For How LONG? Until tomorrow? Maybe next week?
douchbag politicians
"The motion states that the European Central Bank (ECB) will no longer need to buy bonds on the secondary markets"
This is from yesterday, junkies can not go cold turkey ===========================
Euro zone to urge ECB to buy more bonds, Germany at odds By Julien Toyer and Andreas RinkePosted 2011/10/25 at 9:54 am EDT
BRUSSELS/BERLIN, Oct. 25, 2011 (Reuters) — Euro zone leaders are set to call on the European Central Bank to go on buying bonds to support the Italian and Spanish debt markets, according to draft conclusions ahead of a summit Wednesday, but Germany said it opposed such a step.
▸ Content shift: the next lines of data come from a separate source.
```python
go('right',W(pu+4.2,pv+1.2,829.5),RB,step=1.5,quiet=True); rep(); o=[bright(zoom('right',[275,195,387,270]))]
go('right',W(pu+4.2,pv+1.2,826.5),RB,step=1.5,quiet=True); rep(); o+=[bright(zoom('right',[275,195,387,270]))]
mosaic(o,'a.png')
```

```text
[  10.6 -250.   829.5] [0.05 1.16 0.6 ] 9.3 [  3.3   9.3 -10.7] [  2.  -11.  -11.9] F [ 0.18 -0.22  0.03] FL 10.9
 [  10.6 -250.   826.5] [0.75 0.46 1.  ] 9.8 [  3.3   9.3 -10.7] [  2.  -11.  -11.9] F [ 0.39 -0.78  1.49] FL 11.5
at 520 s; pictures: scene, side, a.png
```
 German Chancellor Angela Merkel speaks after receiving an award for Understanding and Tolerance from the Director of the Jewish Museum Werner Michael Blumenthal during a ceremony at the museum in Berlin October 24, 2011. REUTERS/Michael Gottschalk/Pool
According to a draft obtained by Reuters, the leaders will say in their conclusions: "We fully support the ECB in its actions to ensure price stability in the euro area, including its non-standard measures in the current exceptional financial market environment."
EU sources said "non-standard measures" referred to the ECB buying the bonds of distressed euro zone sovereigns in the secondary market, which it resumed in August to help prop up Italy and Spain.
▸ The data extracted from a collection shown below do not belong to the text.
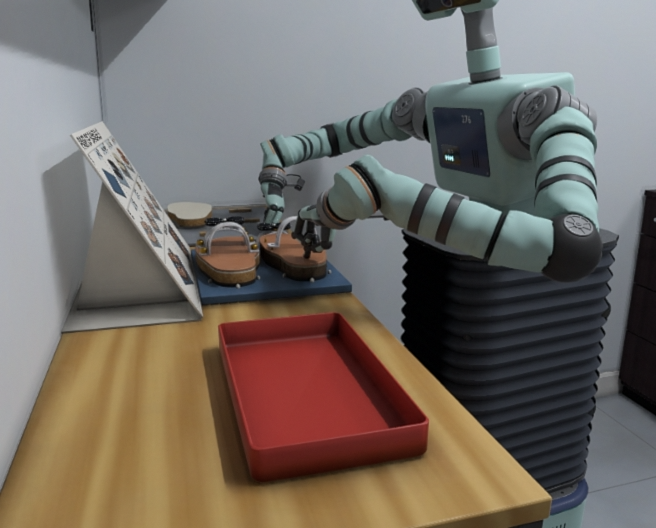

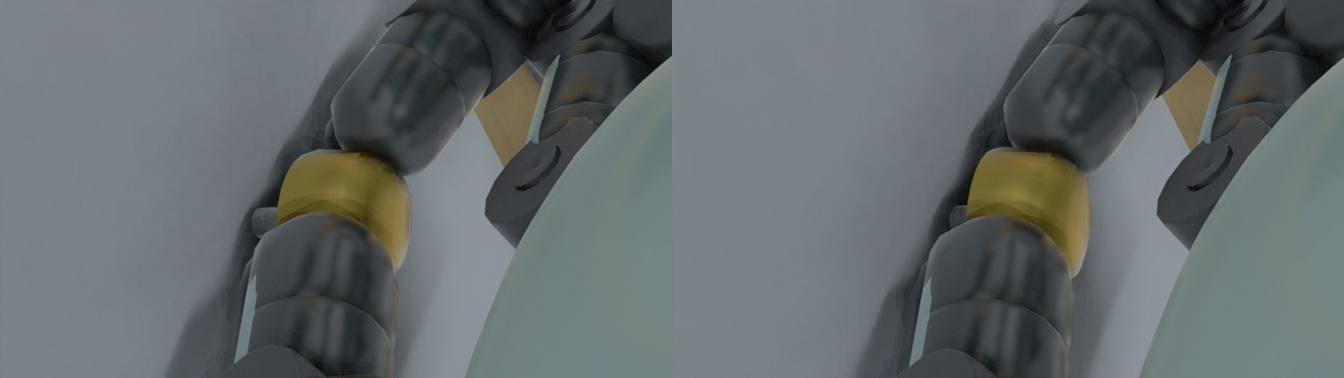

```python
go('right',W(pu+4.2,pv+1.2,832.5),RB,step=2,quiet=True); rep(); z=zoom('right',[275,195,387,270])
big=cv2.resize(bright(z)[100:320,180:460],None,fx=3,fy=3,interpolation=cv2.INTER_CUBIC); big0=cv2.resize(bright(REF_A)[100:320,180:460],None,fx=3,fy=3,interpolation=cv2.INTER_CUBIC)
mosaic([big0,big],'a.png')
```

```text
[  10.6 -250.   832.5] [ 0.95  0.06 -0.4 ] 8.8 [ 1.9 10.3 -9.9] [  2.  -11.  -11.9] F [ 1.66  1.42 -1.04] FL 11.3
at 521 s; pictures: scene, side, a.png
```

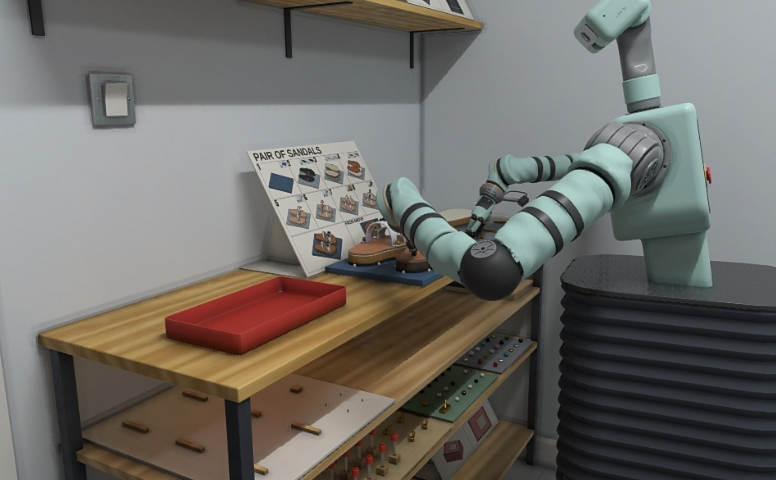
German Chancellor Angela Merkel reacted quickly in Berlin, telling reporters she did not want a declaration from politicians telling the ECB what do to. "This sentence, the way it is in the communique now, is not accepted by Germany," Merkel said.
"We are negotiating toward getting a statement from the ECB on what it wants to do."
The ECB has been buying Spanish and Italian bonds for more than two months in an effort to push down their debt yields and funding costs, with investors fearing that both countries could be headed the same way as Greece, Ireland and Portugal, all of which have received EU/IMF bailouts.
In all, the ECB has so far bought around 170 billion euros ($238 billion) of distressed euro zone debt, helping keep in check a widening yield spread between peripheral euro zone nations' bonds and benchmark German debt.
The bond-buying by the Frankfurt-based ECB has divided the bank's board and public opinion in Germany over whether it should stray from its central mandate of fighting inflation.
Merkel said her government was trying to get a statement from the ECB on its position on the draft conclusions.
"We want to have much clearer formulations on what the ECB wants itself and (we) will comment on that. We do not want there to be a misunderstanding that politicians expect something (specific) from the ECB," Merkel said.
She said too much was being read into the draft conclusions. "The sentence does not contain the statement that purchases on the secondary market are possible. It just says that non-standard measures will be continued," she said.
Many economists say the only way for the 17-nation euro zone to protect itself from further market pressure and win back confidence is to place the ECB and its unlimited liquidity at the center of Europe's rescue of heavily indebted sovereigns.
Despite French insistence for a central ECB role, Germany and the European Commission say it would breach EU law.
Given that impasse, euro zone leaders are now expected on Wednesday to agree to multiply the power of the bloc's rescue fund and partially insure bonds against default, without the ECB's involvement in that particular process.